Feels great when people ‘get it’. Amen. Hugs, Spinach! ????????????

InnocenceLost
InnocenceLost
3 years ago

We were using my therapist’s office as a drop off point for him to return a few heirlooms. Since i lived a few hours away by then, I got there early, so parked off to the side and waited for the all clear (we weren’t supposed to interact). My therapist let me know soon after that he had said he was running late (as usual) so I waited more. He showed up…with HER. I didn’t know what I’d feel when i saw him, so I was glad to not feel anything. It helped he didn’t look like the man I fell in love with, as he was well-covered in tattoos, which i hate. When i saw her I gasped because her online pics are skillfully taken and cropped so you get the wrong impression about how she looks. When i saw them together, I was outside my car, and I ran to the nearby SUV and hid behind it, panting and in shock. Panic attack. I felt really angry deep underneath that she was touching MY STUFF, but after I hid I couldn’t move. Couldn’t til they left in his car.

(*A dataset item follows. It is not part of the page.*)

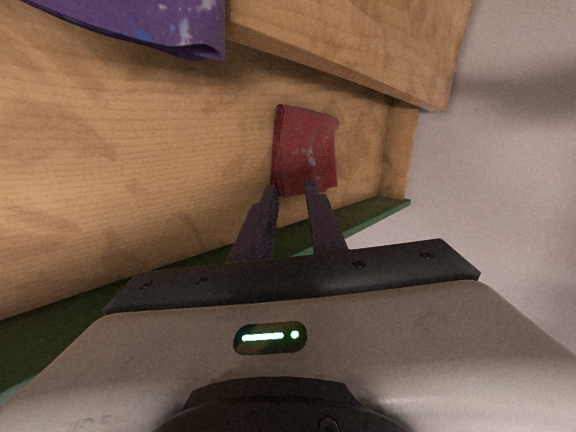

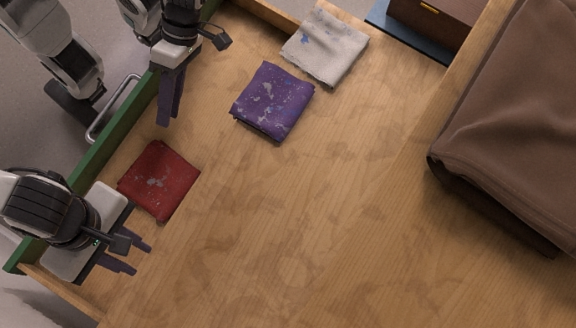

A friend told me that he brought her on purpose as probably a shield against me/my therapist (who he knew quite well and also fooled during my 5 years of partner of sex addict therapy and his time manipulating every therapist he and I saw).

It felt good to see her dressed terribly, looking nothing like her online image. I felt angry that they had MY cats and wouldn’t even let me have them for a few months. I felt relieved a bit that I was done with his fucked up family, his ironic mishandling of his money (he does financial stuff for work!), and forcing patience on myself while waiting for his therapy to take affect- when you practice a better self a few hours a week and actively work against that better self the rest of the time it never sticks. I wish i had known he was double-crossing..

Anyway, it wasn’t a good response on my part. My therapist had offered her office to wait in and while I can picture the telling off I wanted to give them had we met by accident because he was late, the sad reality is I would have frozen, fainted, cried, and been too vulnerable in front of people who should only ever get “black rock” from me.